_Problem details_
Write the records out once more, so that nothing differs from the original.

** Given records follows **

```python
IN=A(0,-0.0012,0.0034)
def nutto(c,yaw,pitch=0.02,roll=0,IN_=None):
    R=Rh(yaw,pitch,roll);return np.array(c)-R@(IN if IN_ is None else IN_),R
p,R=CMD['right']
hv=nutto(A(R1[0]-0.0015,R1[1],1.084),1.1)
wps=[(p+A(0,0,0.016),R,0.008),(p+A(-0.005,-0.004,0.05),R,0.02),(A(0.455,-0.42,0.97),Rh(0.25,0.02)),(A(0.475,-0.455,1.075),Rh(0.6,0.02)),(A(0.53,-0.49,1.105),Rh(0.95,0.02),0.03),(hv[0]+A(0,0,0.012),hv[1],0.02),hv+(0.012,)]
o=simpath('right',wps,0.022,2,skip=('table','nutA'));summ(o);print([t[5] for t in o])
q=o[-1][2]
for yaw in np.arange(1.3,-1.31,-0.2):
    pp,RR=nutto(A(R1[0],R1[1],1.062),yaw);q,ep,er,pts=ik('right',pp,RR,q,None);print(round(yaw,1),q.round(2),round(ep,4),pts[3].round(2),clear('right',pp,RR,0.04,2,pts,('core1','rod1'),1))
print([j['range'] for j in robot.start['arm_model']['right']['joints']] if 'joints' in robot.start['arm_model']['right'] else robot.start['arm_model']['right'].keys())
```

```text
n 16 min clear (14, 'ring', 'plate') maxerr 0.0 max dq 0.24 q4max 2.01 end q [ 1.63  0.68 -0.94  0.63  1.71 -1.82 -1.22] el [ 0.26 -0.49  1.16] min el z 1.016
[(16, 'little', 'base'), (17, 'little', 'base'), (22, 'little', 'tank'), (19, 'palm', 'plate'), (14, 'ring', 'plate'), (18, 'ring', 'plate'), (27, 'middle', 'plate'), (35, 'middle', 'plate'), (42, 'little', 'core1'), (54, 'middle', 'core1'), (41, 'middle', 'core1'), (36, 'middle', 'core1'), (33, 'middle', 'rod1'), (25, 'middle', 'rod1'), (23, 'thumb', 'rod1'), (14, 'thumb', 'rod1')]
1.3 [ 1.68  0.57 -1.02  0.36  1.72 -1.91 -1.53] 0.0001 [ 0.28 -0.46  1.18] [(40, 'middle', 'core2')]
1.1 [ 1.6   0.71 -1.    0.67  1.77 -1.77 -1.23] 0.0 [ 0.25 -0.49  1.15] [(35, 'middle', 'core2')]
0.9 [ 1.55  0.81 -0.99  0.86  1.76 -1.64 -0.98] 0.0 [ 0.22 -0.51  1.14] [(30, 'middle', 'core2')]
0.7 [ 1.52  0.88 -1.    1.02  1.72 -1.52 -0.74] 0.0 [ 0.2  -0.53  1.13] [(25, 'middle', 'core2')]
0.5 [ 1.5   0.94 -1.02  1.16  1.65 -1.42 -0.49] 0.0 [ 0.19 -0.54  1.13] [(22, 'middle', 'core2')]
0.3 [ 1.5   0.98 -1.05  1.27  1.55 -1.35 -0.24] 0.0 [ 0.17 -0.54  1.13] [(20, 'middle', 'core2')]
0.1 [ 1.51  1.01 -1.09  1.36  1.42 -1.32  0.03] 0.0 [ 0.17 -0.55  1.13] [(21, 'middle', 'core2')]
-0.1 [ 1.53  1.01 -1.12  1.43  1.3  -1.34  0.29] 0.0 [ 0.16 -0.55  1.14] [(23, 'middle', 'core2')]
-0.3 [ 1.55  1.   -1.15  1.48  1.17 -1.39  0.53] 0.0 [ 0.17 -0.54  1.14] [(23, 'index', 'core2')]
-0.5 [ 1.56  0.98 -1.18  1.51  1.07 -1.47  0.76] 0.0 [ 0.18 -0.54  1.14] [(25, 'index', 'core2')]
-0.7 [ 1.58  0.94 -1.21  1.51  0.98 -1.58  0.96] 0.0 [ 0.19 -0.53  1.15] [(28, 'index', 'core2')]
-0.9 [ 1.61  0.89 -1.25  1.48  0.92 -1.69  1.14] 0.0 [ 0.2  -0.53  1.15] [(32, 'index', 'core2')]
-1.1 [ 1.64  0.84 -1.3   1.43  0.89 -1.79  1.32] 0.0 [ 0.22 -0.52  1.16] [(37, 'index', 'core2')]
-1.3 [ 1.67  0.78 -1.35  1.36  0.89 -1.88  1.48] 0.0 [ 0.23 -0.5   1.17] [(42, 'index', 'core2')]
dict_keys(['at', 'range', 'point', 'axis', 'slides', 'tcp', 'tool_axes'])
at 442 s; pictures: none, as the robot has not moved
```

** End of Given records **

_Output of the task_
```python
IN=A(0,-0.0012,0.0034)
def nutto(c,yaw,pitch=0.02,roll=0,IN_=None):
    R=Rh(yaw,pitch,roll);return np.array(c)-R@(IN if IN_ is None else IN_),R
p,R=CMD['right']
hv=nutto(A(R1[0]-0.0015,R1[1],1.084),1.1)
wps=[(p+A(0,0,0.016),R,0.008),(p+A(-0.005,-0.004,0.05),R,0.02),(A(0.455,-0.42,0.97),Rh(0.25,0.02)),(A(0.475,-0.455,1.075),Rh(0.6,0.02)),(A(0.53,-0.49,1.105),Rh(0.95,0.02),0.03),(hv[0]+A(0,0,0.012),hv[1],0.02),hv+(0.012,)]
o=simpath('right',wps,0.022,2,skip=('table','nutA'));summ(o);print([t[5] for t in o])
q=o[-1][2]
for yaw in np.arange(1.3,-1.31,-0.2):
    pp,RR=nutto(A(R1[0],R1[1],1.062),yaw);q,ep,er,pts=ik('right',pp,RR,q,None);print(round(yaw,1),q.round(2),round(ep,4),pts[3].round(2),clear('right',pp,RR,0.04,2,pts,('core1','rod1'),1))
print([j['range'] for j in robot.start['arm_model']['right']['joints']] if 'joints' in robot.start['arm_model']['right'] else robot.start['arm_model']['right'].keys())
```

```text
n 16 min clear (14, 'ring', 'plate') maxerr 0.0 max dq 0.24 q4max 2.01 end q [ 1.63  0.68 -0.94  0.63  1.71 -1.82 -1.22] el [ 0.26 -0.49  1.16] min el z 1.016
[(16, 'little', 'base'), (17, 'little', 'base'), (22, 'little', 'tank'), (19, 'palm', 'plate'), (14, 'ring', 'plate'), (18, 'ring', 'plate'), (27, 'middle', 'plate'), (35, 'middle', 'plate'), (42, 'little', 'core1'), (54, 'middle', 'core1'), (41, 'middle', 'core1'), (36, 'middle', 'core1'), (33, 'middle', 'rod1'), (25, 'middle', 'rod1'), (23, 'thumb', 'rod1'), (14, 'thumb', 'rod1')]
1.3 [ 1.68  0.57 -1.02  0.36  1.72 -1.91 -1.53] 0.0001 [ 0.28 -0.46  1.18] [(40, 'middle', 'core2')]
1.1 [ 1.6   0.71 -1.    0.67  1.77 -1.77 -1.23] 0.0 [ 0.25 -0.49  1.15] [(35, 'middle', 'core2')]
0.9 [ 1.55  0.81 -0.99  0.86  1.76 -1.64 -0.98] 0.0 [ 0.22 -0.51  1.14] [(30, 'middle', 'core2')]
0.7 [ 1.52  0.88 -1.    1.02  1.72 -1.52 -0.74] 0.0 [ 0.2  -0.53  1.13] [(25, 'middle', 'core2')]
0.5 [ 1.5   0.94 -1.02  1.16  1.65 -1.42 -0.49] 0.0 [ 0.19 -0.54  1.13] [(22, 'middle', 'core2')]
0.3 [ 1.5   0.98 -1.05  1.27  1.55 -1.35 -0.24] 0.0 [ 0.17 -0.54  1.13] [(20, 'middle', 'core2')]
0.1 [ 1.51  1.01 -1.09  1.36  1.42 -1.32  0.03] 0.0 [ 0.17 -0.55  1.13] [(21, 'middle', 'core2')]
-0.1 [ 1.53  1.01 -1.12  1.43  1.3  -1.34  0.29] 0.0 [ 0.16 -0.55  1.14] [(23, 'middle', 'core2')]
-0.3 [ 1.55  1.   -1.15  1.48  1.17 -1.39  0.53] 0.0 [ 0.17 -0.54  1.14] [(23, 'index', 'core2')]
-0.5 [ 1.56  0.98 -1.18  1.51  1.07 -1.47  0.76] 0.0 [ 0.18 -0.54  1.14] [(25, 'index', 'core2')]
-0.7 [ 1.58  0.94 -1.21  1.51  0.98 -1.58  0.96] 0.0 [ 0.19 -0.53  1.15] [(28, 'index', 'core2')]
-0.9 [ 1.61  0.89 -1.25  1.48  0.92 -1.69  1.14] 0.0 [ 0.2  -0.53  1.15] [(32, 'index', 'core2')]
-1.1 [ 1.64  0.84 -1.3   1.43  0.89 -1.79  1.32] 0.0 [ 0.22 -0.52  1.16] [(37, 'index', 'core2')]
-1.3 [ 1.67  0.78 -1.35  1.36  0.89 -1.88  1.48] 0.0 [ 0.23 -0.5   1.17] [(42, 'index', 'core2')]
dict_keys(['at', 'range', 'point', 'axis', 'slides', 'tcp', 'tool_axes'])
at 442 s; pictures: none, as the robot has not moved
```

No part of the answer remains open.